On se concentre pour l'instant sur le diabète qui concerne 500 millions de personnes dans le monde dont une partie non négligeable est équipée d'une pompe à insuline. Il y a aujourd'hui un basculement vers un fonctionnement automatisé où le capteur et la pompe sont connectés et ajustent automatiquement le niveau d'insuline nécessaire au patient en fonction de son taux de glucose, le tout grâce à des algorithmes. Aux Etats-Unis, la FDA (food and drug administration) considère que les fabricants de ces équipements médicaux connectés sont responsables de la cybersécurité de ces équipements. Notre enjeu est donc de leur apporter des solutions en intégrant un logiciel dans ces équipements pour répondre toujours à la même question : votre équipement est-il bien protégé et est-ce qu'il réagit bien à une attaque ?

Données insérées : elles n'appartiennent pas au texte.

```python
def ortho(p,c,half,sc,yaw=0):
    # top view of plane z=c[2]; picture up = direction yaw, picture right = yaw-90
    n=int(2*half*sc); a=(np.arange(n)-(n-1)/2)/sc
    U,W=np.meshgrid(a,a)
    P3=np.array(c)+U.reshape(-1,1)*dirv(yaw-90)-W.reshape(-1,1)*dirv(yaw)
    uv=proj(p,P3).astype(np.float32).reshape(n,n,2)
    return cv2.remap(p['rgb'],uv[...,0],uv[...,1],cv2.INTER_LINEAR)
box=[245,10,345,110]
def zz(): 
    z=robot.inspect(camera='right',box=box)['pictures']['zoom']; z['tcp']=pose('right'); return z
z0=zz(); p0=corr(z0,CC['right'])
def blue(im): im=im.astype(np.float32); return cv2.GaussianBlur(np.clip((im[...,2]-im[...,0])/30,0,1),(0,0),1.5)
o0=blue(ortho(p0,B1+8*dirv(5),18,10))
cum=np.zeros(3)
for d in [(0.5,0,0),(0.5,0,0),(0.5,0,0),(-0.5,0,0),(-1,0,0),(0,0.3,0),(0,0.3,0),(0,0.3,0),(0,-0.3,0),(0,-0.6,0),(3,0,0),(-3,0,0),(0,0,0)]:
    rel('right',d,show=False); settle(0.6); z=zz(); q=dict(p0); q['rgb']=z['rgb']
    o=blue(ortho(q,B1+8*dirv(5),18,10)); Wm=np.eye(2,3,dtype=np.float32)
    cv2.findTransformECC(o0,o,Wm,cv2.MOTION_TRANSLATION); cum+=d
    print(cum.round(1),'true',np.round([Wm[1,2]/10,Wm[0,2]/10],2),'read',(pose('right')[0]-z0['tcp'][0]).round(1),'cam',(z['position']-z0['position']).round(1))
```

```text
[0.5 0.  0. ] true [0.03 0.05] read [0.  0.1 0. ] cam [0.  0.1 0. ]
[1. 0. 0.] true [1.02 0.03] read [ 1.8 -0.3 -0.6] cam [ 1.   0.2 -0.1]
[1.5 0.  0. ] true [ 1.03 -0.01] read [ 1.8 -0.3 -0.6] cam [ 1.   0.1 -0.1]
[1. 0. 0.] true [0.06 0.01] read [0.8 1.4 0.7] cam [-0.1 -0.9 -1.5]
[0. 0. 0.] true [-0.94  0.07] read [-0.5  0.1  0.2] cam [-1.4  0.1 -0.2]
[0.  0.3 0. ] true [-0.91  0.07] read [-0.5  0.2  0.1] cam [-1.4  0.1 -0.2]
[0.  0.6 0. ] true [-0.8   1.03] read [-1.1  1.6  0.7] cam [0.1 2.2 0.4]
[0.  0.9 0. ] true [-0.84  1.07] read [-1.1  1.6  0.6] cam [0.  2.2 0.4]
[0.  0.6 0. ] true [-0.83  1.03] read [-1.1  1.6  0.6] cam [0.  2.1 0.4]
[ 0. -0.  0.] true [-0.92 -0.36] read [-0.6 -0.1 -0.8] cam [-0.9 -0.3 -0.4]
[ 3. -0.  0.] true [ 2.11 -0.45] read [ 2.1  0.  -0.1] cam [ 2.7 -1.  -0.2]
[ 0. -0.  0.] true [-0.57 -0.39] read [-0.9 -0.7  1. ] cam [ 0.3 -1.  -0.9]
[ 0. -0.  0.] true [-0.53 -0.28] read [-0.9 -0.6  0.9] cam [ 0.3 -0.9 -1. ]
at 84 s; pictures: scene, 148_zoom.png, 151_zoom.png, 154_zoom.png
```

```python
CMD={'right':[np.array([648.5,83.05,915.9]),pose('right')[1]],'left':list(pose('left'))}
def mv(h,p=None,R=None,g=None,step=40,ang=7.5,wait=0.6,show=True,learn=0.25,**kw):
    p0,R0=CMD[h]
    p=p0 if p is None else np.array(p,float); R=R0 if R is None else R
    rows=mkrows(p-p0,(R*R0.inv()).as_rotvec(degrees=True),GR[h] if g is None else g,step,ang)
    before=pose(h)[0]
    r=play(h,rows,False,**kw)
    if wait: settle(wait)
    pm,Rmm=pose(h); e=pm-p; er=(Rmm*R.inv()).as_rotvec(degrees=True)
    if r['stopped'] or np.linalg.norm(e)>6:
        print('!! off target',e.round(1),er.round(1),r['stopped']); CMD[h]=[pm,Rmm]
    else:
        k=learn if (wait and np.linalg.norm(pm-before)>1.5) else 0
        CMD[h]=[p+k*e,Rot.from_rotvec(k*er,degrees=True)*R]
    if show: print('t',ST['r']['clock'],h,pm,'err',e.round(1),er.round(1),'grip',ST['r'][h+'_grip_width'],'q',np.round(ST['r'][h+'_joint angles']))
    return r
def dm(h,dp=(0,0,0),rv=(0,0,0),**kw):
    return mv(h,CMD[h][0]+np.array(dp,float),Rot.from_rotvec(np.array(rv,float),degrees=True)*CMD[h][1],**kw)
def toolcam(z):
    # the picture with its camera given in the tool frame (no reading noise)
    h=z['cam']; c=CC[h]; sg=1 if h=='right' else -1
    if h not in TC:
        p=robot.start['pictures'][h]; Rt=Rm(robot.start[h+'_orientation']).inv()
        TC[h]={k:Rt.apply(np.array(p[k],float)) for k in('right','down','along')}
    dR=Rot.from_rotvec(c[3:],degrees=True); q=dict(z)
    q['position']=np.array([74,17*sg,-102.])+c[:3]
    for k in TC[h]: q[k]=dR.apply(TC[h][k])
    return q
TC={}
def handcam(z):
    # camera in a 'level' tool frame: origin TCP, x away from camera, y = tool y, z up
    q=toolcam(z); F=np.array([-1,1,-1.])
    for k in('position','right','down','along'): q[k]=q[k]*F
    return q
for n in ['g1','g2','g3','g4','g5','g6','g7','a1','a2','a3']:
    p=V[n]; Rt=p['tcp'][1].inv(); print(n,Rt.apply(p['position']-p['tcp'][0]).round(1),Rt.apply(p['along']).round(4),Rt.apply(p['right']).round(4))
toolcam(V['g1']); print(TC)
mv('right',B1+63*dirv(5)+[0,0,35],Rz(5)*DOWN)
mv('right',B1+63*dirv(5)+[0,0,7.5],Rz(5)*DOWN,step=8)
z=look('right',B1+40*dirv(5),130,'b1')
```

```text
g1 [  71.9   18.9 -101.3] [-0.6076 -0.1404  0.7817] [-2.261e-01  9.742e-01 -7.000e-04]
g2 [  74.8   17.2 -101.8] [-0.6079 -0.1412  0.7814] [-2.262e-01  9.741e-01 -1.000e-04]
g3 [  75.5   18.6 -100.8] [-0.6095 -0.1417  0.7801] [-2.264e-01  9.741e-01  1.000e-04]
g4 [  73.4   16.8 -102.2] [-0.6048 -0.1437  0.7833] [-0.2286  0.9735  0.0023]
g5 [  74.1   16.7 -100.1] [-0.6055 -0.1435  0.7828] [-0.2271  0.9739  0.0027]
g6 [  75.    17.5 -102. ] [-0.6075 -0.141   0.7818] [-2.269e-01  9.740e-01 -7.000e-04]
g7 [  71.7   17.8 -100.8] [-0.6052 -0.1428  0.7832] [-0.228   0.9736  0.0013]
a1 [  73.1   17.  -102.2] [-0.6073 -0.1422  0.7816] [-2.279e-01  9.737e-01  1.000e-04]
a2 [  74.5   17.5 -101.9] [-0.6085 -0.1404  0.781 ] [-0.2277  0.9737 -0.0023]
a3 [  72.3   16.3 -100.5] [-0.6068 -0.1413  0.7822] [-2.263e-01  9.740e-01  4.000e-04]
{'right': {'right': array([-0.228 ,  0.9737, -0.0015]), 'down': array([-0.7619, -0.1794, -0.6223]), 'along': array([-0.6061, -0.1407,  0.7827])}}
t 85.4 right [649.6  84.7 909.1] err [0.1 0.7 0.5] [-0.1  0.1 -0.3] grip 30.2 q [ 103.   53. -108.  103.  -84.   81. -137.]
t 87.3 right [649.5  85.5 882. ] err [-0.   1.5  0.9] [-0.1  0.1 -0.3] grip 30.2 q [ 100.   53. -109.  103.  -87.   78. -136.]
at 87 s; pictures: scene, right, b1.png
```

Quel est le calendrier de ce projet ?

Les travaux ont démarré en mars 2020 et nous avons douze mois pour présenter un MVP (minium valuable product / produit minimum viable). Nous aurons un point d'étape en octobre pour présenter une preuve de faisabilité. L'idée est de développer une technologie mais surtout de mettre au point un produit qui corresponde aux besoins du marché. On va donc en parallèle interroger les clients, les patients, les industriels pour connaître leurs attentes et valider que la technologie et son intégration dans l'équipement médical seront effectivement utiles. D'autant que c'est logiquement un marché très régulé puisqu'il touche à la santé des patients. Bpifrance nous aide à financer la technologie et, à l'issue du programme, on aura donc une meilleure idée du business model qu'il peut y avoir derrière et on réfléchira ensuite à l'étape de l'industrialisation. Le premier appareil qui bénéficiera de cette solution est un glucomètre, destiné à mesurer le taux de glucose dans le sang. Il ouvrira la voie à d'autres appareils médicaux très prochainement.